Santhera Pharmaceuticals has signed an exclusive license and collaboration agreement for vamorolone in North America (NA) with Catalyst Pharmaceuticals, a commercial-stage biopharmaceutical company focused on novel medicines for patients living with rare diseases.
Total consideration to Santhera is up to USD $231 million (including equity investment), plus royalty payments from product sales, with near-term cash proceeds for Santhera of USD 126 million.
Under the terms of the agreement, Santhera will grant Catalyst exclusive commercialisation rights to vamorolone in North America, comprising the US, Canada and Mexico. At closing, Santhera will receive an upfront cash payment of USD $75 million.
In addition, Catalyst will make an equity investment of USD $15 million through the purchase of 14,146,882 treasury shares at a price of CHF 0.9477 per share which corresponds to the ten-day volume-weighted average price ending two days prior to signing of the agreement, subject to a six-month post-closing lock-up and standstill.

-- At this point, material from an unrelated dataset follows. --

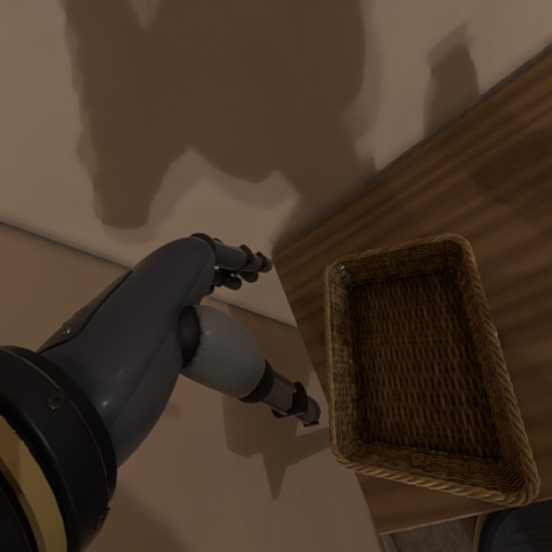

Use of proceeds from the equity investment will support Phase 4 studies in DMD and joint development of additional indications. Upon US FDA approval of vamorolone in DMD, a decision expected on October 26, 2023 (PDUFA date), Santhera would receive an additional USD 36 million from Catalyst, of which Santhera would pay contractually agreed third-party regulatory milestone obligations (USD $26 million).
Furthermore, Catalyst may pay Santhera sales-based milestones of up to USD $105 million as well as up to low-teen percentage royalties and will assume corresponding third-party royalty obligations of Santhera on vamorolone sales in all indications in NA.
Santhera CEO Dario Eklund said: “Duchenne muscular dystrophy is a devastating condition. Everyone at Santhera has been working diligently to advance vamorolone in order to make this important treatment option available to patients.”
Eklund continued: “We believe Catalyst is well placed to maximise the value of vamorolone and, subject to regulatory approval, ensure patients in North America receive this transformational therapy as quickly as possible. Catalyst has a track record of success in the rare disease and neuromuscular space and is our commercial partner of choice for North America with an established infrastructure and commitment to patients.”
In Europe, Santhera plans to commercialise vamorolone in key geographies (including Germany, France, UK, Italy, Spain, Benelux), and will seek partners for commercialisation in all other countries. Market access, the build-up of a core organisation and stakeholder engagement activities in these priority countries are ongoing.
Already ahead of the European approval decisions expected at year-end, the early access programs submitted in the UK and France could allow treatment of first DMD patients with vamorolone. For certain countries, where Santhera chooses not to market vamorolone directly, including certain European countries and Japan, it has granted Catalyst a right of first negotiation in partnering discussions.
The new drug application for vamorolone in DMD is under review in the US by FDA, which has set October 26, 2023 as the Prescription Drug User Fee Act date for its regulatory decision on approval. In Europe, the review of the marketing authorisation application (MAA) for vamorolone by the European Medicines Agency is ongoing.
An opinion from the Committee for Medicinal Products for Human Use is expected in Q3-2023, followed by an approval decision by the European Commission in late 2023. In the UK, a corresponding MAA is under review by the Medicines and Healthcare products Regulatory Agency. Subject to approvals, vamorolone could be launched in both the first EU countries and the US in late 2023 and early in the first quarter 2024, respectively.
For indications in addition to DMD, Santhera and Catalyst will establish a joint steering committee to undertake the joint clinical development of vamorolone for global indications, in which both parties would participate in the development process and funding.
The closing of the transaction is expected to occur early in the third quarter 2023, subject to customary conditions and regulatory clearances in the United States.